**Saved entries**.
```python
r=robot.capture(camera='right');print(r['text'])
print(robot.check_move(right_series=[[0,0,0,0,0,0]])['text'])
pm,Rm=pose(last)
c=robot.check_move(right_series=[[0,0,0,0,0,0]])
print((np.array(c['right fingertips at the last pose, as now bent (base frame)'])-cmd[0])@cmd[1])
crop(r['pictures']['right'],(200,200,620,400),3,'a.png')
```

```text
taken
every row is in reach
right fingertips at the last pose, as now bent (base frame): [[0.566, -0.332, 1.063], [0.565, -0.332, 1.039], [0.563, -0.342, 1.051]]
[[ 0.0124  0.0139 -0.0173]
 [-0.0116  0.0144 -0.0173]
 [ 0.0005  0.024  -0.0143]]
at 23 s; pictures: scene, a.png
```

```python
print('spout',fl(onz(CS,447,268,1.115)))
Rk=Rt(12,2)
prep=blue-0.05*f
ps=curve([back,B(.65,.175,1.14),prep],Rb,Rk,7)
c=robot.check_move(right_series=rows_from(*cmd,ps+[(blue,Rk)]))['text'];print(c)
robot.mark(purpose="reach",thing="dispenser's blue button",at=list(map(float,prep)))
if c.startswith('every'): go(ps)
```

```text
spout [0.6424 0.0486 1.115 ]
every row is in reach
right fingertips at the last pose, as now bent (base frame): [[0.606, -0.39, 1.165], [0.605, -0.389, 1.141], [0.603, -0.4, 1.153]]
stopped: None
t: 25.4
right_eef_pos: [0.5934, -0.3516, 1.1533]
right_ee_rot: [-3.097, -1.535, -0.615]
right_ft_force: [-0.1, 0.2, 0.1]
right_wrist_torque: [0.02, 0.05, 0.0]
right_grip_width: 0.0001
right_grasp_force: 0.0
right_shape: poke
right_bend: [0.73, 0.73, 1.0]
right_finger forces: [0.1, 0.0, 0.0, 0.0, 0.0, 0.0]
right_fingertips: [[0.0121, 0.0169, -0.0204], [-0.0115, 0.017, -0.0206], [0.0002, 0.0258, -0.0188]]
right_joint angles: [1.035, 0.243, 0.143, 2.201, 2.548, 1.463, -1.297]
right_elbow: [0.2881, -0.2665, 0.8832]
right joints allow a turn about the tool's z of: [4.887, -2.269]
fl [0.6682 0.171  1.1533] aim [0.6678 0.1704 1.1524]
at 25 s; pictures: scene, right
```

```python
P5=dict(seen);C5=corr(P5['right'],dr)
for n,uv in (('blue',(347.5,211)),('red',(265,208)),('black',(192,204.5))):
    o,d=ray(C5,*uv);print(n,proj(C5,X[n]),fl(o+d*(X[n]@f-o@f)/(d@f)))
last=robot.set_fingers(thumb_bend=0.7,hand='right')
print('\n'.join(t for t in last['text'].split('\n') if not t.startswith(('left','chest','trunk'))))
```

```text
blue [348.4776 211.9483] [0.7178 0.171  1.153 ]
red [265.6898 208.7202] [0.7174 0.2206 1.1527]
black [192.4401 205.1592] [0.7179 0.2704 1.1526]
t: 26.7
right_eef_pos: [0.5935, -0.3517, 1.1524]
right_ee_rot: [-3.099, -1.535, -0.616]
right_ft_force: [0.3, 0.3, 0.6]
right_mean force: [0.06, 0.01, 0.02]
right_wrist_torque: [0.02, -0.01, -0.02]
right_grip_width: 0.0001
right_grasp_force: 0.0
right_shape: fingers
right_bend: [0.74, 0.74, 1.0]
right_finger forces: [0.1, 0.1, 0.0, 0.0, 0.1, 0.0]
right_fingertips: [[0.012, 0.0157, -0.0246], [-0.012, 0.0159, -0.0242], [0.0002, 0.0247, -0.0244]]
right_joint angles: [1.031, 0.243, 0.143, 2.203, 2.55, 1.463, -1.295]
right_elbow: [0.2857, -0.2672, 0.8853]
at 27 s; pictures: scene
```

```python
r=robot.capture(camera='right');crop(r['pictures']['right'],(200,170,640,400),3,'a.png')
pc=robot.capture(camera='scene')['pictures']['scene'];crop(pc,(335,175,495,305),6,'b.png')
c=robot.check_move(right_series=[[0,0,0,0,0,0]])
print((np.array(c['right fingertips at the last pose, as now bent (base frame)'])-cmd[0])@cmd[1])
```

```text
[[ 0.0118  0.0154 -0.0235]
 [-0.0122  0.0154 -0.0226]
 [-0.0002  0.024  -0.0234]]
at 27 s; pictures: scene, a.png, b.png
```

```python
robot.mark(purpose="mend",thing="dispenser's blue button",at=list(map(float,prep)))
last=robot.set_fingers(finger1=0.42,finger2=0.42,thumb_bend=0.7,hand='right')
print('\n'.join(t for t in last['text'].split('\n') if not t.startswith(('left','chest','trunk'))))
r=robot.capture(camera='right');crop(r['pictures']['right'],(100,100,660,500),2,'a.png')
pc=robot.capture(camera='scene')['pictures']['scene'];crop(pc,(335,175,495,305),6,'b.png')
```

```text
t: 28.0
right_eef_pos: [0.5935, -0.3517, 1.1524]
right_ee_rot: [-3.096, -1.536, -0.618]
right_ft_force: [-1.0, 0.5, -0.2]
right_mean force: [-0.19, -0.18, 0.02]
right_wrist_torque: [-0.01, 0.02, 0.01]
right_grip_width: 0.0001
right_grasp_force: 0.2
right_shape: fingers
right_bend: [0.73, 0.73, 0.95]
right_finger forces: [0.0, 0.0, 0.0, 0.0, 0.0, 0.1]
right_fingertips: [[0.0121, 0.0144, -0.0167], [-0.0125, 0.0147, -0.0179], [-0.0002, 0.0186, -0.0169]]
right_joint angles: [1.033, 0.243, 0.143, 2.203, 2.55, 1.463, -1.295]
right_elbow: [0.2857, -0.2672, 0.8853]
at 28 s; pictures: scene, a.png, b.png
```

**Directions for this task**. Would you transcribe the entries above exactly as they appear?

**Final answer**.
```python
r=robot.capture(camera='right');print(r['text'])
print(robot.check_move(right_series=[[0,0,0,0,0,0]])['text'])
pm,Rm=pose(last)
c=robot.check_move(right_series=[[0,0,0,0,0,0]])
print((np.array(c['right fingertips at the last pose, as now bent (base frame)'])-cmd[0])@cmd[1])
crop(r['pictures']['right'],(200,200,620,400),3,'a.png')
```

```text
taken
every row is in reach
right fingertips at the last pose, as now bent (base frame): [[0.566, -0.332, 1.063], [0.565, -0.332, 1.039], [0.563, -0.342, 1.051]]
[[ 0.0124  0.0139 -0.0173]
 [-0.0116  0.0144 -0.0173]
 [ 0.0005  0.024  -0.0143]]
at 23 s; pictures: scene, a.png
```

```python
print('spout',fl(onz(CS,447,268,1.115)))
Rk=Rt(12,2)
prep=blue-0.05*f
ps=curve([back,B(.65,.175,1.14),prep],Rb,Rk,7)
c=robot.check_move(right_series=rows_from(*cmd,ps+[(blue,Rk)]))['text'];print(c)
robot.mark(purpose="reach",thing="dispenser's blue button",at=list(map(float,prep)))
if c.startswith('every'): go(ps)
```

```text
spout [0.6424 0.0486 1.115 ]
every row is in reach
right fingertips at the last pose, as now bent (base frame): [[0.606, -0.39, 1.165], [0.605, -0.389, 1.141], [0.603, -0.4, 1.153]]
stopped: None
t: 25.4
right_eef_pos: [0.5934, -0.3516, 1.1533]
right_ee_rot: [-3.097, -1.535, -0.615]
right_ft_force: [-0.1, 0.2, 0.1]
right_wrist_torque: [0.02, 0.05, 0.0]
right_grip_width: 0.0001
right_grasp_force: 0.0
right_shape: poke
right_bend: [0.73, 0.73, 1.0]
right_finger forces: [0.1, 0.0, 0.0, 0.0, 0.0, 0.0]
right_fingertips: [[0.0121, 0.0169, -0.0204], [-0.0115, 0.017, -0.0206], [0.0002, 0.0258, -0.0188]]
right_joint angles: [1.035, 0.243, 0.143, 2.201, 2.548, 1.463, -1.297]
right_elbow: [0.2881, -0.2665, 0.8832]
right joints allow a turn about the tool's z of: [4.887, -2.269]
fl [0.6682 0.171  1.1533] aim [0.6678 0.1704 1.1524]
at 25 s; pictures: scene, right
```

```python
P5=dict(seen);C5=corr(P5['right'],dr)
for n,uv in (('blue',(347.5,211)),('red',(265,208)),('black',(192,204.5))):
    o,d=ray(C5,*uv);print(n,proj(C5,X[n]),fl(o+d*(X[n]@f-o@f)/(d@f)))
last=robot.set_fingers(thumb_bend=0.7,hand='right')
print('\n'.join(t for t in last['text'].split('\n') if not t.startswith(('left','chest','trunk'))))
```

```text
blue [348.4776 211.9483] [0.7178 0.171  1.153 ]
red [265.6898 208.7202] [0.7174 0.2206 1.1527]
black [192.4401 205.1592] [0.7179 0.2704 1.1526]
t: 26.7
right_eef_pos: [0.5935, -0.3517, 1.1524]
right_ee_rot: [-3.099, -1.535, -0.616]
right_ft_force: [0.3, 0.3, 0.6]
right_mean force: [0.06, 0.01, 0.02]
right_wrist_torque: [0.02, -0.01, -0.02]
right_grip_width: 0.0001
right_grasp_force: 0.0
right_shape: fingers
right_bend: [0.74, 0.74, 1.0]
right_finger forces: [0.1, 0.1, 0.0, 0.0, 0.1, 0.0]
right_fingertips: [[0.012, 0.0157, -0.0246], [-0.012, 0.0159, -0.0242], [0.0002, 0.0247, -0.0244]]
right_joint angles: [1.031, 0.243, 0.143, 2.203, 2.55, 1.463, -1.295]
right_elbow: [0.2857, -0.2672, 0.8853]
at 27 s; pictures: scene
```

```python
r=robot.capture(camera='right');crop(r['pictures']['right'],(200,170,640,400),3,'a.png')
pc=robot.capture(camera='scene')['pictures']['scene'];crop(pc,(335,175,495,305),6,'b.png')
c=robot.check_move(right_series=[[0,0,0,0,0,0]])
print((np.array(c['right fingertips at the last pose, as now bent (base frame)'])-cmd[0])@cmd[1])
```

```text
[[ 0.0118  0.0154 -0.0235]
 [-0.0122  0.0154 -0.0226]
 [-0.0002  0.024  -0.0234]]
at 27 s; pictures: scene, a.png, b.png
```

```python
robot.mark(purpose="mend",thing="dispenser's blue button",at=list(map(float,prep)))
last=robot.set_fingers(finger1=0.42,finger2=0.42,thumb_bend=0.7,hand='right')
print('\n'.join(t for t in last['text'].split('\n') if not t.startswith(('left','chest','trunk'))))
r=robot.capture(camera='right');crop(r['pictures']['right'],(100,100,660,500),2,'a.png')
pc=robot.capture(camera='scene')['pictures']['scene'];crop(pc,(335,175,495,305),6,'b.png')
```

```text
t: 28.0
right_eef_pos: [0.5935, -0.3517, 1.1524]
right_ee_rot: [-3.096, -1.536, -0.618]
right_ft_force: [-1.0, 0.5, -0.2]
right_mean force: [-0.19, -0.18, 0.02]
right_wrist_torque: [-0.01, 0.02, 0.01]
right_grip_width: 0.0001
right_grasp_force: 0.2
right_shape: fingers
right_bend: [0.73, 0.73, 0.95]
right_finger forces: [0.0, 0.0, 0.0, 0.0, 0.0, 0.1]
right_fingertips: [[0.0121, 0.0144, -0.0167], [-0.0125, 0.0147, -0.0179], [-0.0002, 0.0186, -0.0169]]
right_joint angles: [1.033, 0.243, 0.143, 2.203, 2.55, 1.463, -1.295]
right_elbow: [0.2857, -0.2672, 0.8853]
at 28 s; pictures: scene, a.png, b.png
```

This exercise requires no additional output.